The ledge on the bottom of an upper blade or rib 70 is curved and designed to match a curved ledge on the top of a lower blade or rib 72, enabling each ledge to achieve the maximum amount of interlocking between each blade when the blades are in motion. FIG. 7 depicts the curved ledges 70, 72 on a blade's body surface. The preferred curvature of each ledge is the radius at which the ledge matches the radius of the part geometry.

In the shield's closed or extended state, the overlapping blades create a ribbed or grooved structure which captures and funnels the de-ionized water spray to a collection point. As a result of their overlapping nature, the blades are situated at an incline, which facilitates the redirection of the rinse water away from the bath. Furthermore, in a wet-chemical deposition process, where there also exists a need to rinse the wet-chemicals from the device, the active rinse shield provides a means for pre-rinsing within the electrofill chamber without chemical bath dilution. A pre-rinse will control defects on the deposition surface before deposition. For example, during a PVD process, a thin seed layer of copper may be deposited. Any existing contaminants on the wafer surface will cause a resistance to wetting. The active rinse shield allows an in-situ pre-rinse that helps eliminate contaminants on the wafer surface.

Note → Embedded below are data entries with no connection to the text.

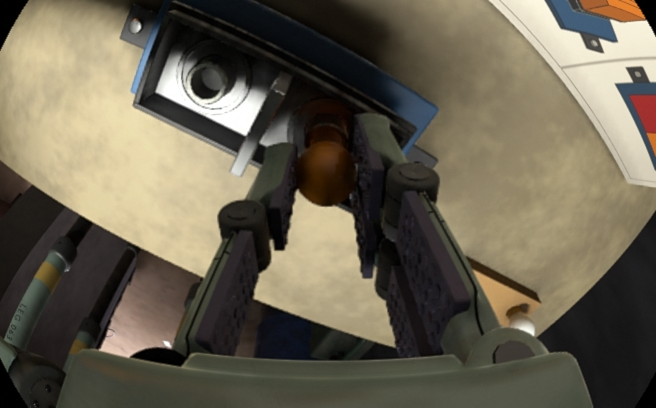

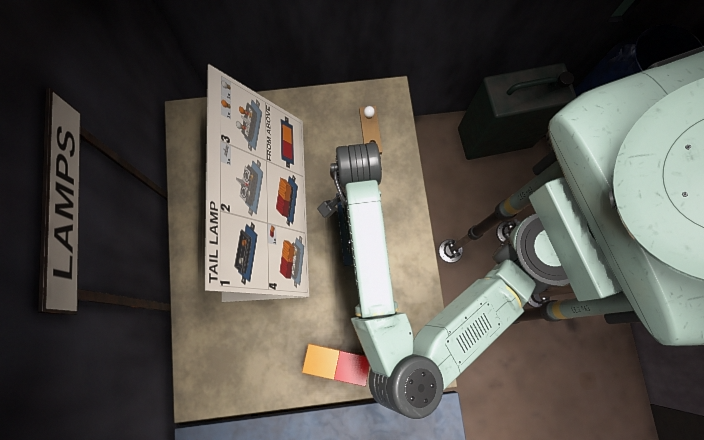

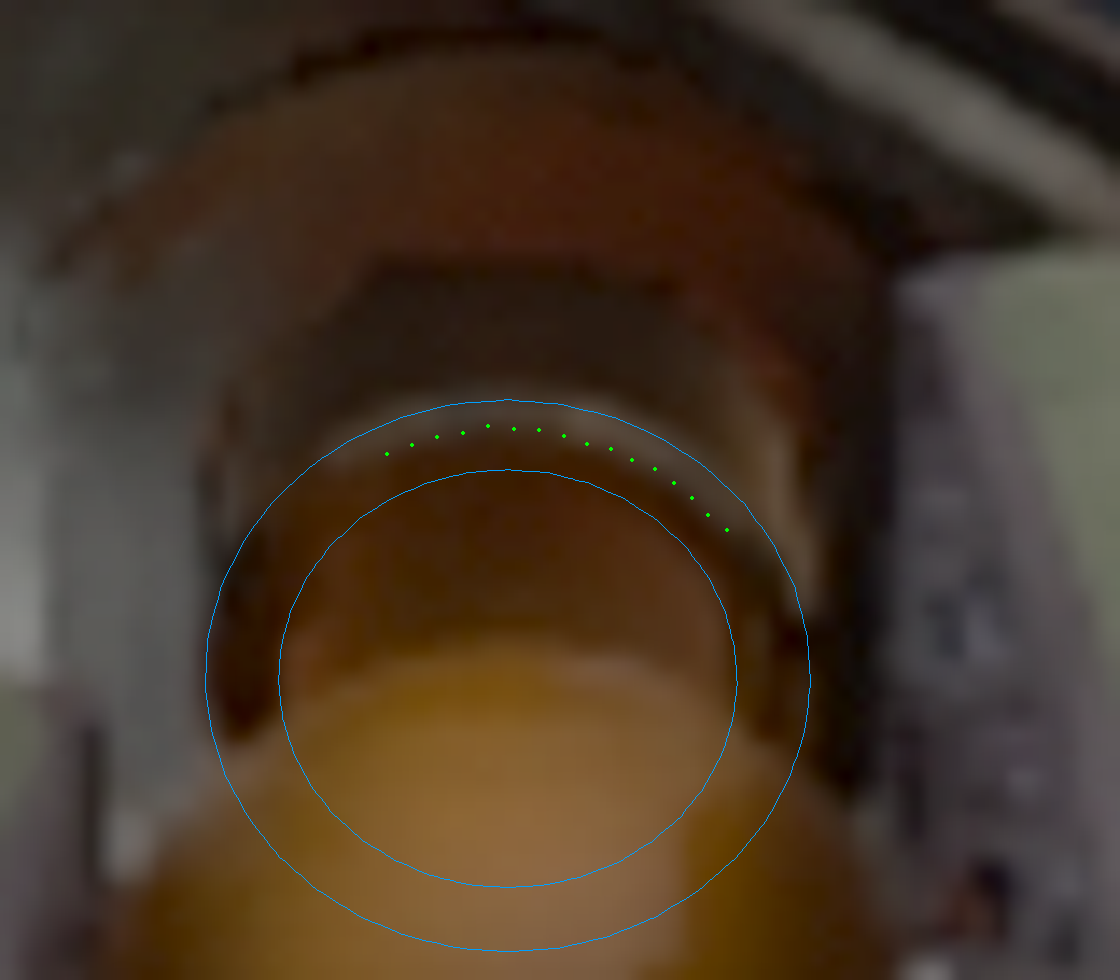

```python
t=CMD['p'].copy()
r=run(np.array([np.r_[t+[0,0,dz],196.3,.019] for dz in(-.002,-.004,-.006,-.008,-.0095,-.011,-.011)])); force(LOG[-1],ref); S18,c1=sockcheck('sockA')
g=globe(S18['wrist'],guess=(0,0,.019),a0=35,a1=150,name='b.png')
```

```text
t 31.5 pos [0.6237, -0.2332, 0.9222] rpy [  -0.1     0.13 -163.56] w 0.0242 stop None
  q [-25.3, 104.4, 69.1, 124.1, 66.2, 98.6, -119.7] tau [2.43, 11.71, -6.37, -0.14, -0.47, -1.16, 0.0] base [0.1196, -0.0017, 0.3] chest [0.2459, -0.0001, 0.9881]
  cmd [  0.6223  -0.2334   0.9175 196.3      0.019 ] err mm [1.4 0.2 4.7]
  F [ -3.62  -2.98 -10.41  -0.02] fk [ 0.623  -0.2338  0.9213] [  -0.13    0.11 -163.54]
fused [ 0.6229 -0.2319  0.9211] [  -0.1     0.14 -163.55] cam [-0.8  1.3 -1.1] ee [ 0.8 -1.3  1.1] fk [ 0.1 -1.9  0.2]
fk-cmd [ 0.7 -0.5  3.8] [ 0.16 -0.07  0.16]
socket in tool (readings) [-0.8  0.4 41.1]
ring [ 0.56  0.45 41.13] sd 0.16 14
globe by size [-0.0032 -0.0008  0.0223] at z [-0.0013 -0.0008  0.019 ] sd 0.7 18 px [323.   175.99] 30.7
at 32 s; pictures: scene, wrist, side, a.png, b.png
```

While the present invention has been particularly described, in conjunction with a specific preferred embodiment, it is evident that many alternatives, modifications and variations will be apparent to those skilled in the art in light of the foregoing description. It is therefore contemplated that the appended claims will embrace any such alternatives, modifications and variations as falling within the true scope and spirit of the present invention.

Claims

1-19. (canceled)

20. A method for shielding an electrofill chemical bath from a fluid rinse treatment of a semiconductor wafer, said wafer situated over said bath during said rinse, said method comprising: attaching a shield over said bath, said shield having a frame with a pivot axis and a plurality of overlapping, interlocking blades connected to said pivot axis; connecting a mechanical actuator having an actuator arm to at least one of said plurality of overlapping, interlocking blades through said pivot axis; and closing said shield by rotating said plurality of overlapping, interlocking blades in a first direction over said bath; applying said rinse to said wafer; draining said fluid off said shield for subsequent collection; and opening said shield by rotating said plurality of overlapping, interlocking blades in a direction opposite said first direction such that said blades stack upon each other on one side of said frame.

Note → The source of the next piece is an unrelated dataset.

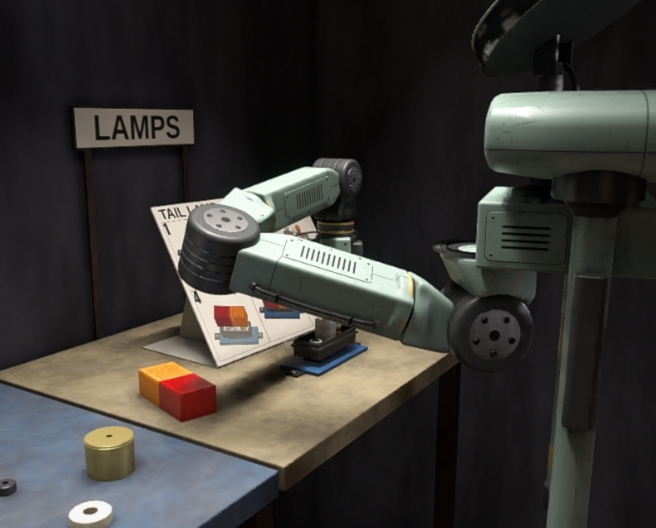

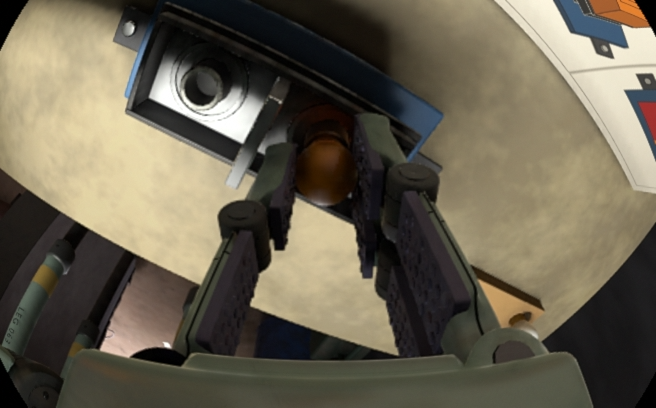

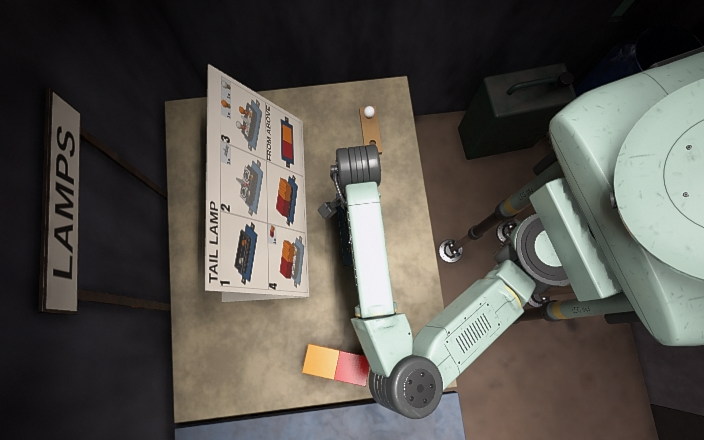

21. The method of claim 20 wherein said rotating said plurality of overlapping, interlocking blades further comprises activating said mechanical actuator to extend or retract said actuator arm linearly, moving rotationally said pivot axis.

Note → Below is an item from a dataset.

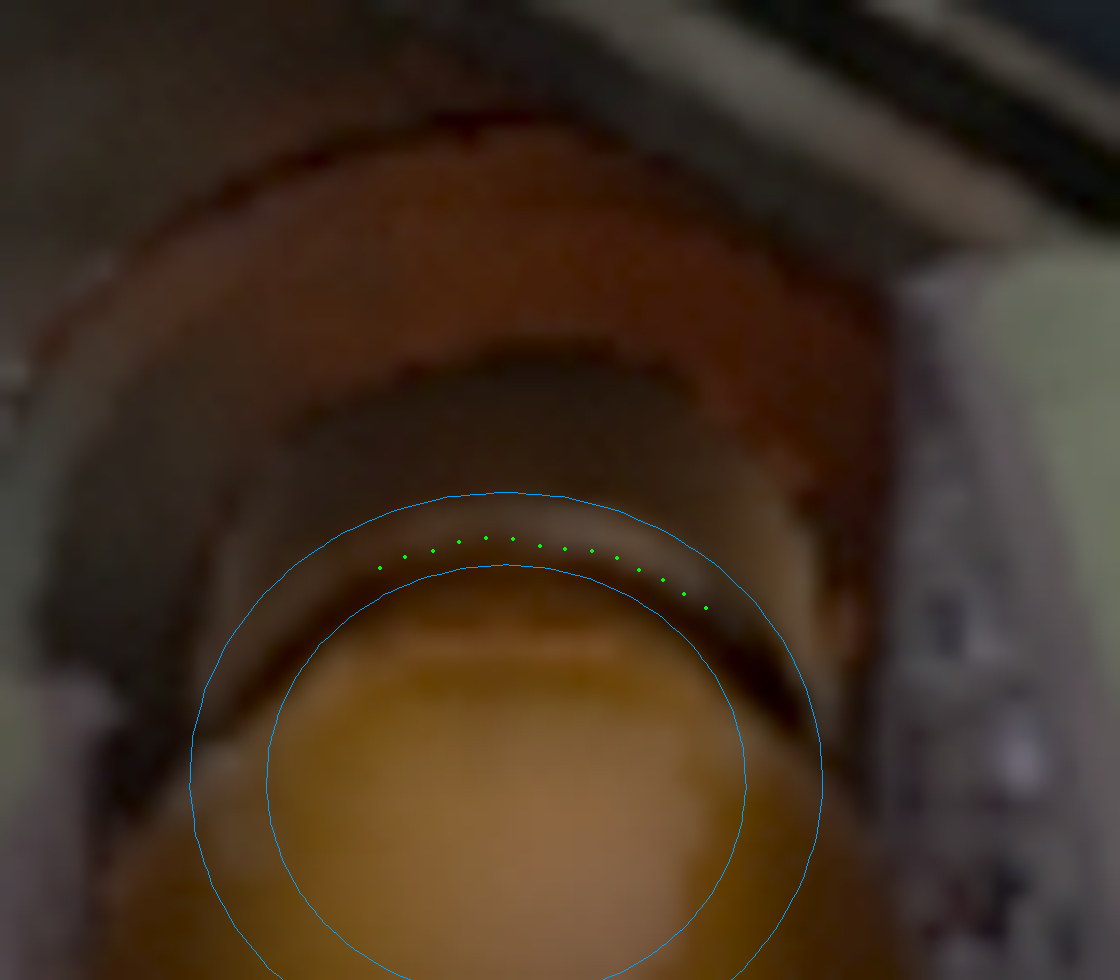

22. A method for shielding an electrofill chemical bath from a fluid rinse treatment of a semiconductor wafer, said method comprising: attaching a rinse shield over said bath; closing said rinse shield during a rinse portion of said treatment; and deflecting and redirecting rinse spray away from said chemical bath.

23. The method of claim 22 wherein closing said rinse shield includes closing a plurality of overlapping blades.

24. The method of claim 23 including actuating said plurality of overlapping blades around a common pivot axis or single rotation point, rotating said blades to an extended position for bath coverage and to a retracted position for said wafer to pass by.

25. The method of claim 23 including actuating said blades by moving an initial or top blade from a closed-to-open or open-to-closed position.

26. The method of claim 25 including providing translational motion to said blades by interconnecting said initial or top blade to an adjacent blade by keyed grooves in said blades.

27. The method of claim 26 including interconnected each adjacent blade to one another by keyed grooves in said blades.